I sometimes hear from people who are concerned about proactively submitting a disavow file for any reason, thinking it might signal to Google as either a spam signal or some kind of flag that alerts Google to have a closer look at the site’s backlinks.
But is it a valid concern or not? The question came up on Twitter and Gary Illyes from Google addressed the concern.
No
— Gary "鯨理" Illyes (@methode) August 2, 2017
This does make a lot of sense. Perhaps the site was hacked and a hacker pointed a ton of links to the hacked site to get it to rank better. Or perhaps it was due to a former SEO or link builder and now the site is deciding to clean up its act proactively before it gets hit by Google algorithmically or with a manual action. Or maybe it was a ad campaign that was inadvertently setup with followed links, and the site owner wants to follow the webmaster guidelines as closely as possible by disavowing if getting a nofollow wasn’t an option.
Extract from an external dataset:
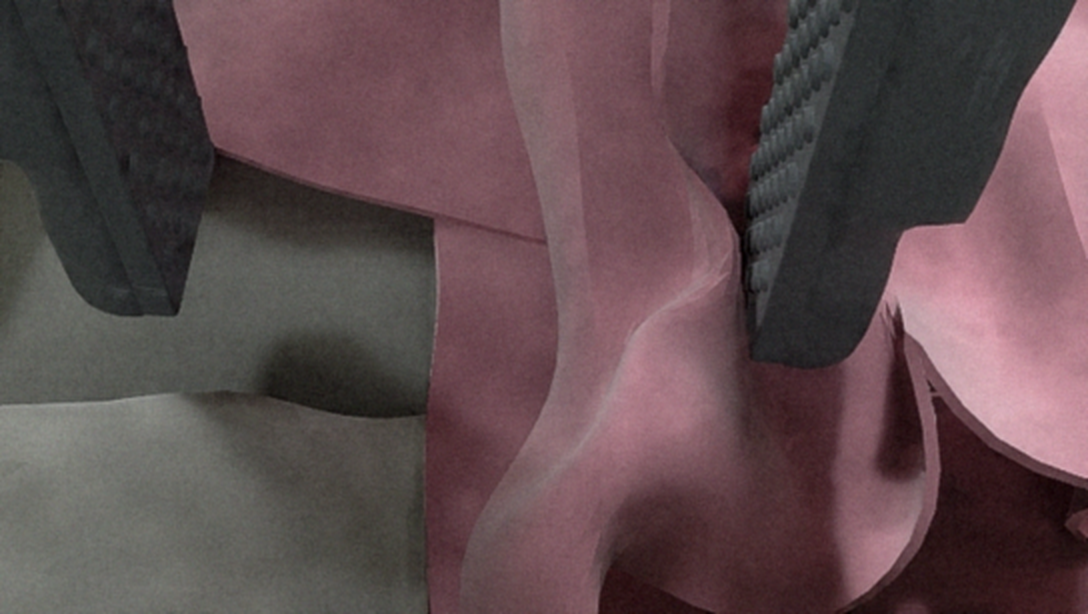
A disavow can also be a great tool for simple “peace of mind”, for those who want to be able to immediately disavow a dodgy link the moment it first shows up, something many site owners do on a very regular basis without it causing any kind of issue or flag with Google. So it wouldn’t make sense for Google to punish those site owners who are watching new inbound links carefully.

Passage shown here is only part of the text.